Für Aluminium 6061 beträgt die empfohlene Mindestwandstärke 0,5 mm für kleine und 0,8 mm für größere Wände. Bei härteren Materialien wie Stahl oder Titan erhöhen Sie das Minimum auf 0,8 mm bzw. 1,0 mm.

Kann man 90-Grad-Innenecken CNC-fräsen?

Nein. Rotierende Schneidwerkzeuge hinterlassen an Innenecken immer einen Radius, der dem Werkzeugradius entspricht. Für eine scharfe Innenecke wäre eine sekundäre EDM-Bearbeitung oder ein spezielles Räumwerkzeug erforderlich. Die Standard-DFM-Lösung ist die Konstruktion von Inneneckenradien von mindestens 1,5 mm.

Fazit

Design for Manufacturing schränkt Ihre Kreativität als Ingenieur nicht ein – es kanalisiert sie durch die praktischen Realitäten der CNC-Bearbeitung. Jede DFM-Regel in diesem Leitfaden führt direkt zu echten Einsparungen bei Kosten, Durchlaufzeit und Qualität.

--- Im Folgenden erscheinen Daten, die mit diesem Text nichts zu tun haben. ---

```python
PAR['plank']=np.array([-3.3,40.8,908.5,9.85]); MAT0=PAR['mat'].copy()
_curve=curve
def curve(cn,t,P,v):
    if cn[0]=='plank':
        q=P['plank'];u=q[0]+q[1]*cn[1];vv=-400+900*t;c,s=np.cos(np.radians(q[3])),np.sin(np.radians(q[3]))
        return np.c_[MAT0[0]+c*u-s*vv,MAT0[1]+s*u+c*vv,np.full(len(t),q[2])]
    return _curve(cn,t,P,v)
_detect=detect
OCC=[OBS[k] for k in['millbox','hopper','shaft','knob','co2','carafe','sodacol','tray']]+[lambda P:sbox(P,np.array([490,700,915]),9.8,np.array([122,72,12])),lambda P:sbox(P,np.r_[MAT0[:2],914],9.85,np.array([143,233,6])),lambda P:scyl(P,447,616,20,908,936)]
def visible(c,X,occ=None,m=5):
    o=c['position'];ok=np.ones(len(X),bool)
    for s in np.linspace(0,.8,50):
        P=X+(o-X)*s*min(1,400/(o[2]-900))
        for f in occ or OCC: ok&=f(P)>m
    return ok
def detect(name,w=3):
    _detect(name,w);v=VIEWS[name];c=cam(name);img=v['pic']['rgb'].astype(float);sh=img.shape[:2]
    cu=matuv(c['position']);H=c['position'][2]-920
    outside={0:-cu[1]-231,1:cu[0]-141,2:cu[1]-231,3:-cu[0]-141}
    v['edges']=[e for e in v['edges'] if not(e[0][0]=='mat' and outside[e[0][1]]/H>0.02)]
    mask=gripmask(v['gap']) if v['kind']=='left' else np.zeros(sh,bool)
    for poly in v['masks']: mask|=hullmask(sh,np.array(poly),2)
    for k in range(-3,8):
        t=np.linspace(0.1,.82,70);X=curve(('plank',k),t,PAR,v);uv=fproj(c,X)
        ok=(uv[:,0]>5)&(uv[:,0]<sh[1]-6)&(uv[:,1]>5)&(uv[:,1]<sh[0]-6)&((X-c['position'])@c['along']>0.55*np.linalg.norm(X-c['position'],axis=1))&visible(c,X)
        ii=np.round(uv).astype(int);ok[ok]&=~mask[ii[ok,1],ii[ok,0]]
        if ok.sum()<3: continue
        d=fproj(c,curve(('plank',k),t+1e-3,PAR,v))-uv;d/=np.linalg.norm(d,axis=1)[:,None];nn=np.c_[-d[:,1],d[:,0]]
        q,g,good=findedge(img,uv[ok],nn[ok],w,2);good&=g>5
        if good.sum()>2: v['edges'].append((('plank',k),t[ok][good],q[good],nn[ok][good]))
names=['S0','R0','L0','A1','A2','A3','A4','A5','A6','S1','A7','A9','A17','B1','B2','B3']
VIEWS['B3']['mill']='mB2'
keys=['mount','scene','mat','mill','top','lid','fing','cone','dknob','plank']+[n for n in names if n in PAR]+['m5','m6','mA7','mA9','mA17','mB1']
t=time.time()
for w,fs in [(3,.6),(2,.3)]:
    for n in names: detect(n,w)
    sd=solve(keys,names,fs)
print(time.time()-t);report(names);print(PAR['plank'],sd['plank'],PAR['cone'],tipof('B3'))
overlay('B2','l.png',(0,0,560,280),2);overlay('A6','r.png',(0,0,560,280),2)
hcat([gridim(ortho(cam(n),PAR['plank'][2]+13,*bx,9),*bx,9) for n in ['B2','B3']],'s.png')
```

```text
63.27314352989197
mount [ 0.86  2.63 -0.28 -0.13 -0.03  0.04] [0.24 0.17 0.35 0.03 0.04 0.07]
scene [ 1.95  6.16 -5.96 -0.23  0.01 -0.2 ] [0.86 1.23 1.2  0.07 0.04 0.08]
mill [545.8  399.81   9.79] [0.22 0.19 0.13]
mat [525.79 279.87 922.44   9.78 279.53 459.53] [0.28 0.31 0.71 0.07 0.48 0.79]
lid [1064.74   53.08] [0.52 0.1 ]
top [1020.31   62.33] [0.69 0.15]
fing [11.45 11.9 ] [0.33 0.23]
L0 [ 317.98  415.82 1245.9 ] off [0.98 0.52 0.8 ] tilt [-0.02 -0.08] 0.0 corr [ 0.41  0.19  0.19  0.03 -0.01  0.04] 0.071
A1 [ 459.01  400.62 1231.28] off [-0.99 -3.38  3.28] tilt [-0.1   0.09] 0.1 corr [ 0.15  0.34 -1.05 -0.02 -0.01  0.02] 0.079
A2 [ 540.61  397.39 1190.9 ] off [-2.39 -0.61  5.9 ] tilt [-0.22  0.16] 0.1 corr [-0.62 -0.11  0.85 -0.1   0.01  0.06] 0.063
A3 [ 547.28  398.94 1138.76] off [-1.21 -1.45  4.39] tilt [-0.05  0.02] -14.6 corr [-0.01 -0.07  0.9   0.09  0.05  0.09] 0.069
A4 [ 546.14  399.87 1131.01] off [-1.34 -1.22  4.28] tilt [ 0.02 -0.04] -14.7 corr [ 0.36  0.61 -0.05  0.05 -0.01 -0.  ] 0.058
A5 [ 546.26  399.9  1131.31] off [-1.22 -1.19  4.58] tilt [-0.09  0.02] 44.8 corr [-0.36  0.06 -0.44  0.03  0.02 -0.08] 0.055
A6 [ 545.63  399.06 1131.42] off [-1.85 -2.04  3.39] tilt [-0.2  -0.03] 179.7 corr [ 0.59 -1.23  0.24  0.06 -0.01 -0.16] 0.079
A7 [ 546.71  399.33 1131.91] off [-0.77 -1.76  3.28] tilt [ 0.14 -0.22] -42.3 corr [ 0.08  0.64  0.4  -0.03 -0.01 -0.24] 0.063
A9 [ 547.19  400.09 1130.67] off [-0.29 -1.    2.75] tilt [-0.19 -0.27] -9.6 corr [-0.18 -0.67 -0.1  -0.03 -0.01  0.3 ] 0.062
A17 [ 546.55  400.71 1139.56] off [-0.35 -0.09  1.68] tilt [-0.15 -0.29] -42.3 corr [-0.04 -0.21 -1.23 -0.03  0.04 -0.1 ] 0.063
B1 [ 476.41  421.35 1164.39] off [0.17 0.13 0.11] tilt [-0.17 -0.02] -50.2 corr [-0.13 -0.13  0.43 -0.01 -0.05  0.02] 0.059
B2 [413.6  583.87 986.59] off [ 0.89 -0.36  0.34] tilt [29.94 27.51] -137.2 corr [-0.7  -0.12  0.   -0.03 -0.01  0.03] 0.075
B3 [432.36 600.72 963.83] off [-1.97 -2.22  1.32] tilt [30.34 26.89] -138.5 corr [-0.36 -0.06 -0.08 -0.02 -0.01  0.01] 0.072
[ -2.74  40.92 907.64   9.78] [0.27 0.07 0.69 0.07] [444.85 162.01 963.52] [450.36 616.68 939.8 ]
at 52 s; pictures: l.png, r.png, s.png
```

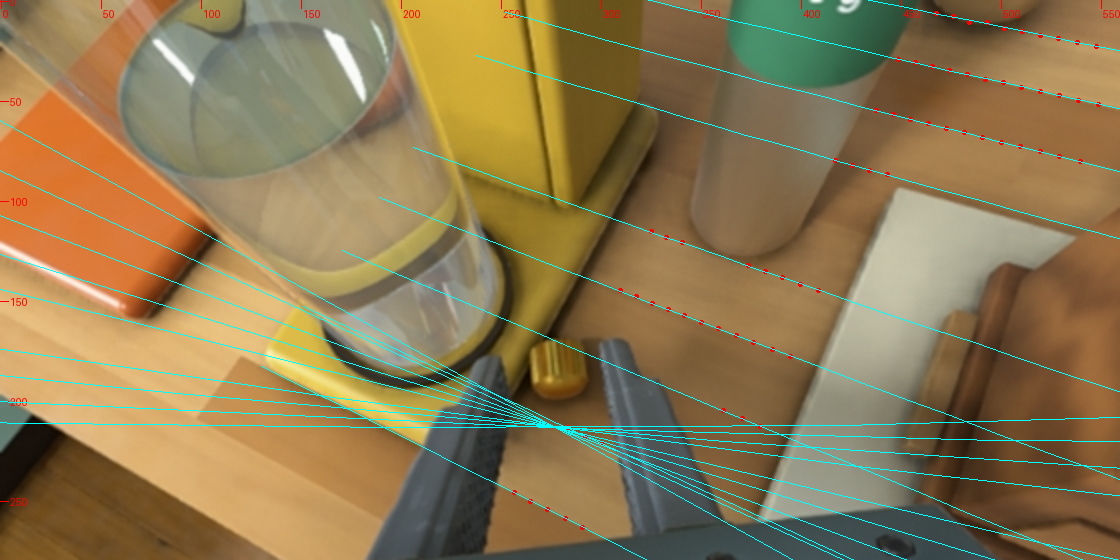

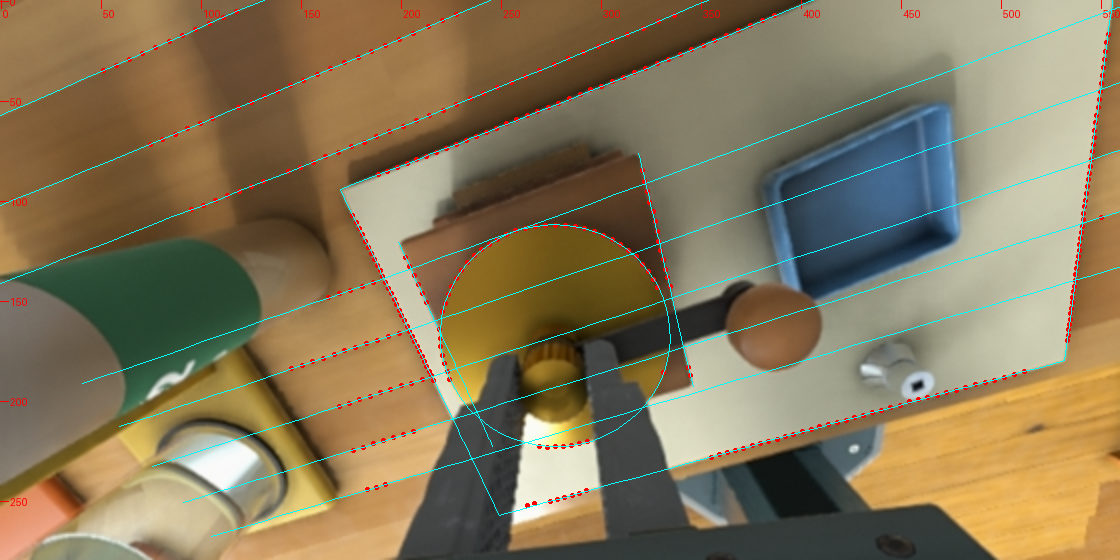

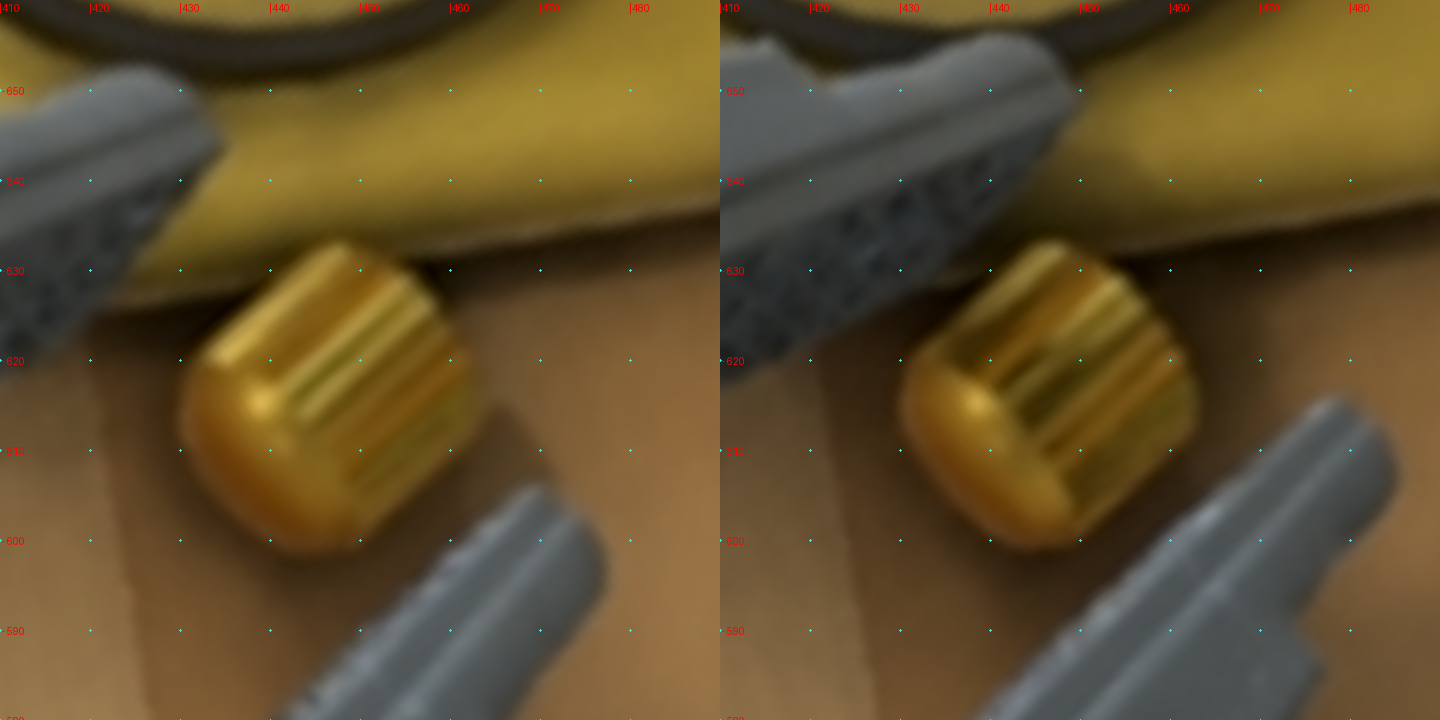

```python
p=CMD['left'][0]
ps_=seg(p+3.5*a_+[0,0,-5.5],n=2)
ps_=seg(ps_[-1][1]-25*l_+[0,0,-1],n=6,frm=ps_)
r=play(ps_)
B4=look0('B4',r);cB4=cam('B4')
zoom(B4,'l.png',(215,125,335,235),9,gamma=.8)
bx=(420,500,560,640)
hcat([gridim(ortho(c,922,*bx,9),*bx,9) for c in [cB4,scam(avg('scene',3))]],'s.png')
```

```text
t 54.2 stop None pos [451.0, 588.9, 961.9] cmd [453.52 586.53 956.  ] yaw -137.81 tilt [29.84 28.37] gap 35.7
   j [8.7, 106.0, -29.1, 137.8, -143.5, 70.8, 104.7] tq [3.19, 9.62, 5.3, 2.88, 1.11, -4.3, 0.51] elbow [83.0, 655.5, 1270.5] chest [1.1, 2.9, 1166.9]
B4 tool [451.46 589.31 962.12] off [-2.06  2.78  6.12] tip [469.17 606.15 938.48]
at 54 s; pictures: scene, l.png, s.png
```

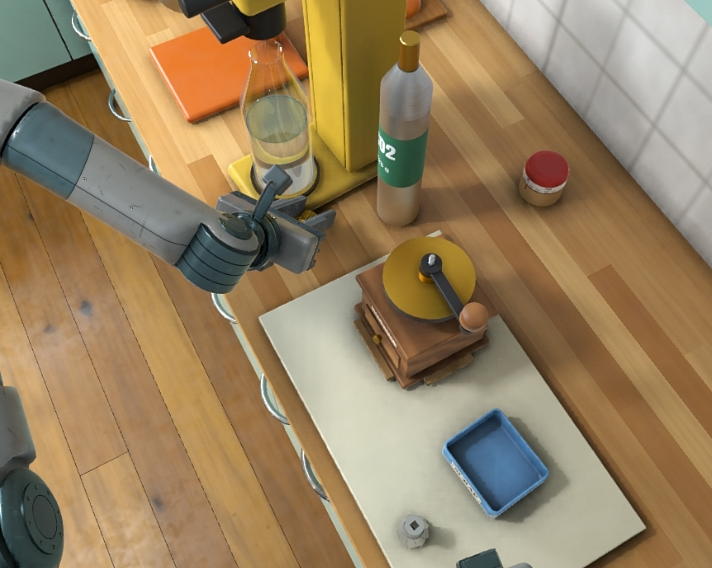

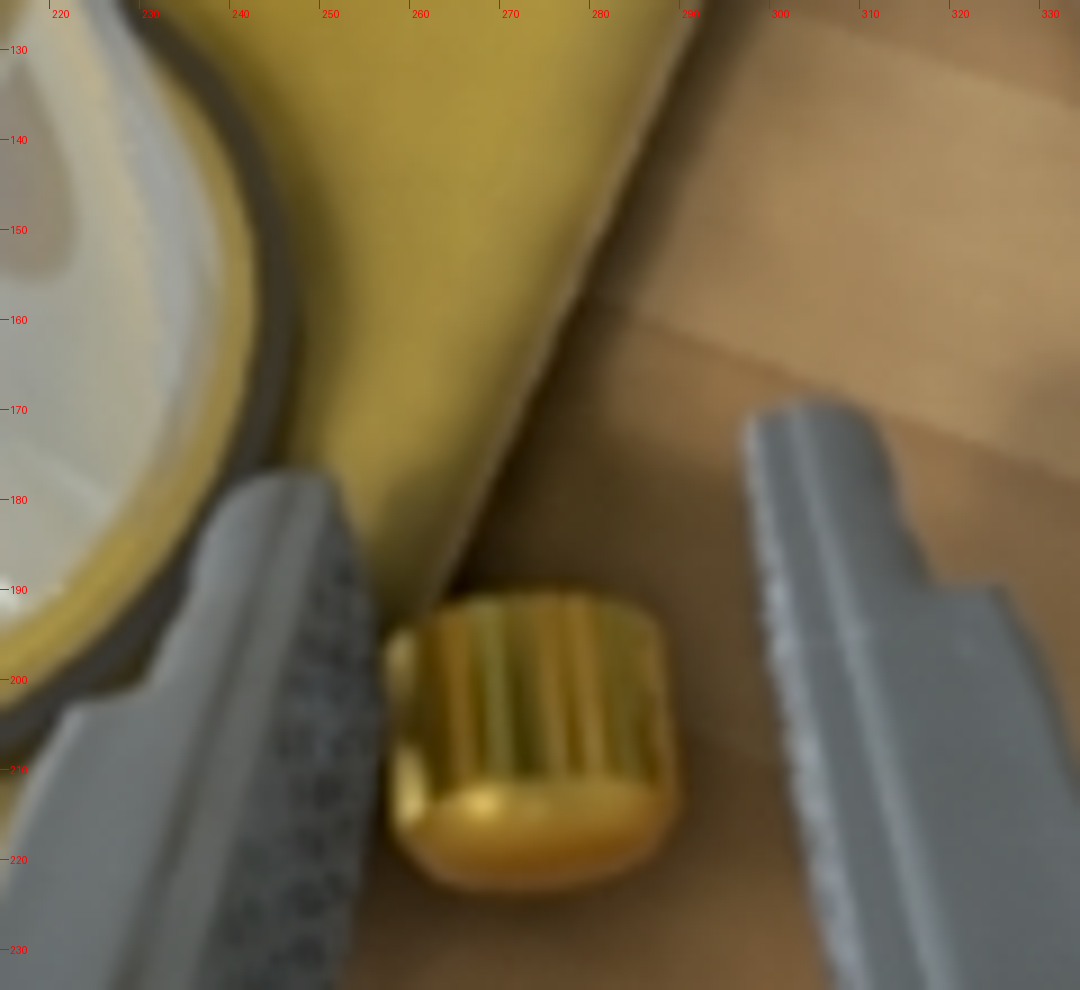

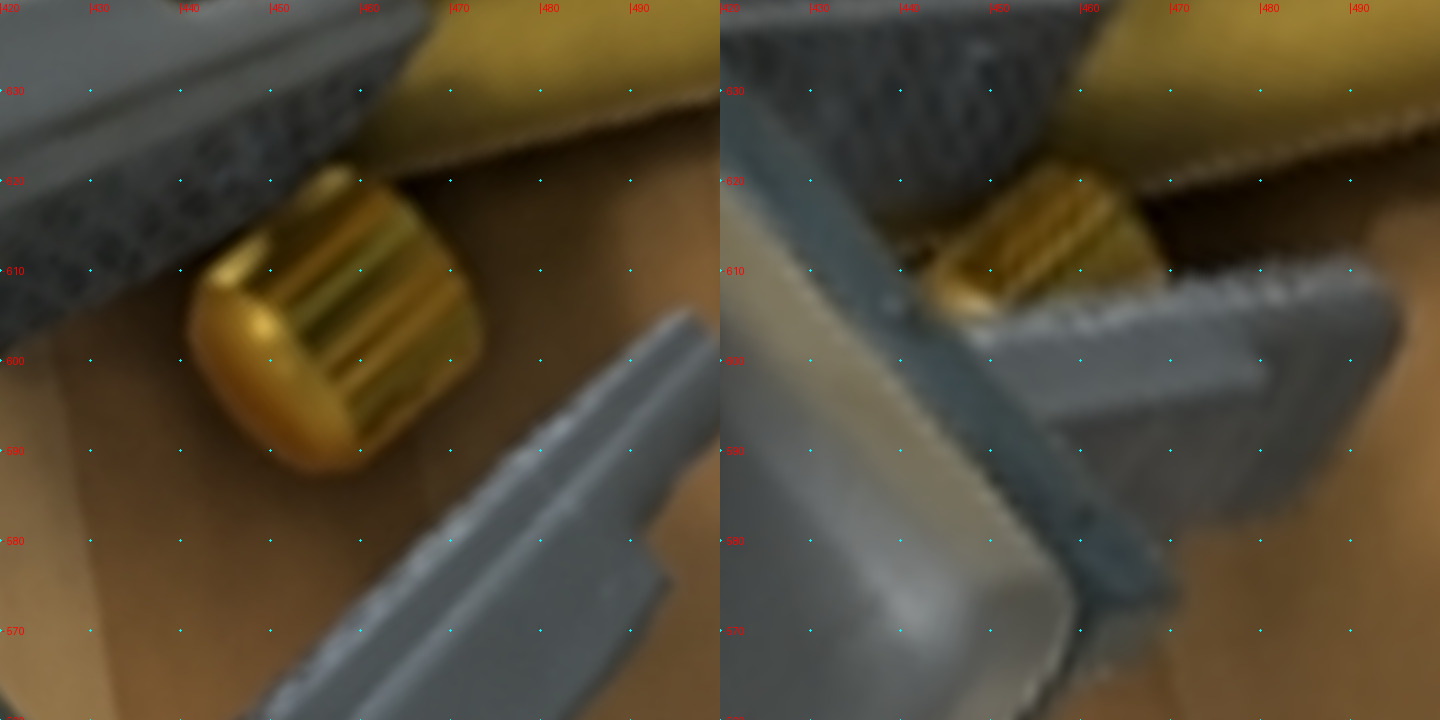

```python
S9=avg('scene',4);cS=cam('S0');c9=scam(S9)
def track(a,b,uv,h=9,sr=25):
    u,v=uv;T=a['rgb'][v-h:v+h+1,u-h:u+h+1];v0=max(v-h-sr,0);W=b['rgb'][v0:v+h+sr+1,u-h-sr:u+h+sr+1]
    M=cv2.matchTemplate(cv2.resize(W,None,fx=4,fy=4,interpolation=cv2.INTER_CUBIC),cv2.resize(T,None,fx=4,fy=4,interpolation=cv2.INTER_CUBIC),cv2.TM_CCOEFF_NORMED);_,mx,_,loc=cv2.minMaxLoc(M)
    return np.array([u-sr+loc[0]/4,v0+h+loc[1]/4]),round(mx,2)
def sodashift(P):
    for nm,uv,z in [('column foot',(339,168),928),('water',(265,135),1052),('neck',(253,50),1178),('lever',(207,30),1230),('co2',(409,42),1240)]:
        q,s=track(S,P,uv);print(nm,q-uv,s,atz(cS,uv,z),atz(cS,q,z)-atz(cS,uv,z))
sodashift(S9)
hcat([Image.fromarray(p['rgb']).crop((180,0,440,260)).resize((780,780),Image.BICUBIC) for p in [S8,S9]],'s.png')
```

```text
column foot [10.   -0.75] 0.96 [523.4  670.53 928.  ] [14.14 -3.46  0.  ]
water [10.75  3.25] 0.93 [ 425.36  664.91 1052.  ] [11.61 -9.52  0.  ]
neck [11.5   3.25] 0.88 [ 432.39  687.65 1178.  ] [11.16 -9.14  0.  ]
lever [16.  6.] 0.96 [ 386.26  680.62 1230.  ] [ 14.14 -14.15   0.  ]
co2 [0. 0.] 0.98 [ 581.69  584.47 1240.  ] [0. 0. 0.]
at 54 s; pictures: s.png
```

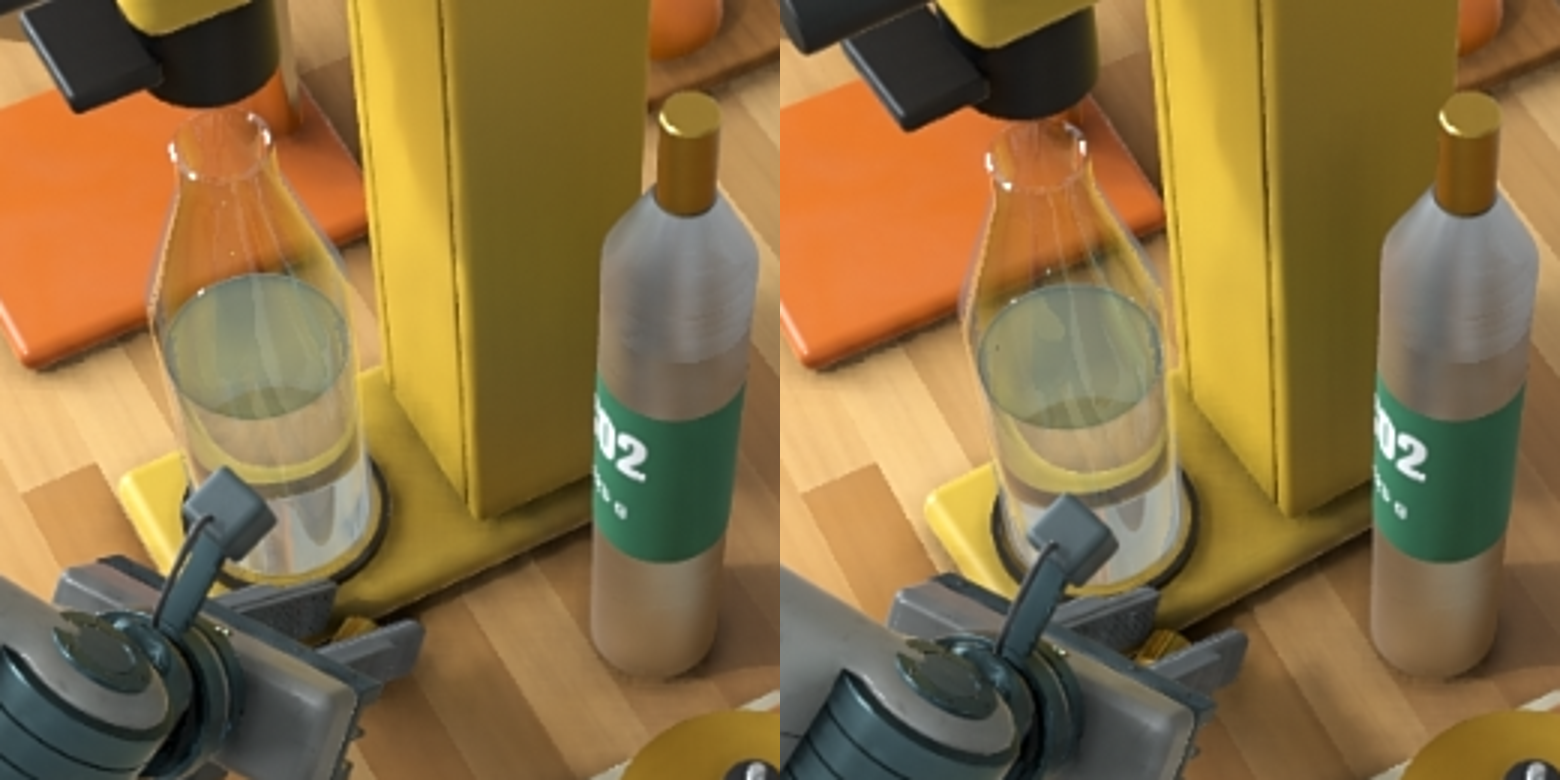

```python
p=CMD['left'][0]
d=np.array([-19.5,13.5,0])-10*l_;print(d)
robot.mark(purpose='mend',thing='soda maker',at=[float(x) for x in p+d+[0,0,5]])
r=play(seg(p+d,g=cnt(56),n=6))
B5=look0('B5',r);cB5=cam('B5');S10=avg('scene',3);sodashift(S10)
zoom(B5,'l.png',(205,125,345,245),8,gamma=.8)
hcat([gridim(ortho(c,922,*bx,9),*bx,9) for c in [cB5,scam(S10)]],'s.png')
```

Die sieben Regeln – Standardtoleranzen, optimierte Wandstärken, Innenradien, Werkzeugzugänglichkeit, Taschentiefenbegrenzung, minimale Merkmalsgrößen und frühzeitige Materialauswahl – bilden eine praktische Checkliste für jede CNC-Konstruktion. Überprüfen Sie Ihr CAD-Modell anhand dieser Regeln, bevor Sie es in die Produktion geben, und Sie erhalten durchgängig schnellere Angebote, niedrigere Preise und bessere Teile.